Management Response and Remediation on Identified Material Weakness 

  

Evaluation of Disclosure Controls and Procedures. The registrant maintains disclosure controls and procedures that are designed to provide reasonable assurance that information required to be disclosed in the registrant’s filings under the Securities Exchange Act of 1934, as amended (the “Exchange Act”), and the Investment Company Act of 1940, as amended (the “Company Act”), is recorded, processed, summarized and reported within the time periods specified in the rules and forms of the Securities and Exchange Commission. Such information is accumulated and communicated to the registrant’s management, including its principal executive officer (“PEO”) and principal financial officer (“PFO”), as appropriate, to allow timely decisions regarding required disclosure. The registrant’s management, including the PEO and PFO, recognizes that any set of controls and procedures, no matter how well designed and operated, can provide only reasonable assurance of achieving the desired control objectives.   

  

Subsequent to the original filing of the registrant’s Form N-CEN for the fiscal year ended August 31, 2020, a material weakness in internal controls was identified regarding the over-issuance of authorized shares, which resulted in an overstatement in net assets reported in Government Obligations Fund’s financial statements for the fiscal year ended August 31, 2020. Management previously concluded that the registrant’s disclosure controls and procedures were effective as of August 31, 2020, but due to the identification that the over-issued shares should be treated as a liability, it was determined that a material weakness existed in the design of internal controls related to the registrant’s accounting for these over-issued shares.
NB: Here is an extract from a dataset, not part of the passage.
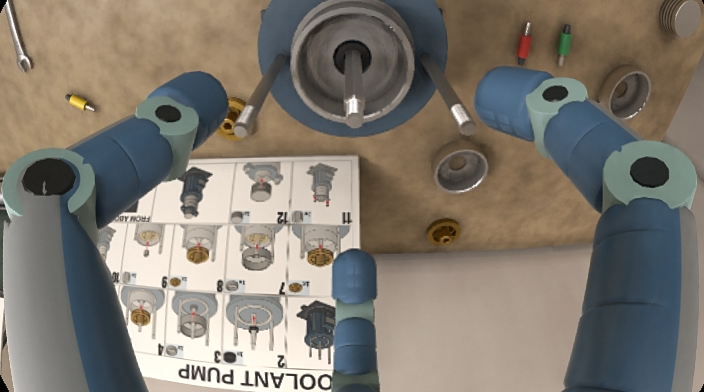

As a result, the registrant has since concluded that its disclosure controls and procedures were not effective as of August 31, 2020.  

  

A material weakness (as defined in Rule 12b-2 under the Exchange Act) is a deficiency, or a combination of deficiencies, in internal control over financial reporting such that there is a reasonable possibility that a material misstatement of the registrant’s annual or interim financial statements will not be prevented or detected on a timely basis.  

  

Remediation of Material Weakness in Internal Control over Financial Reporting. Following the identification and review of the matter described above, the registrant has enhanced the effectiveness of its controls and procedures related to the accounting for authorized shares.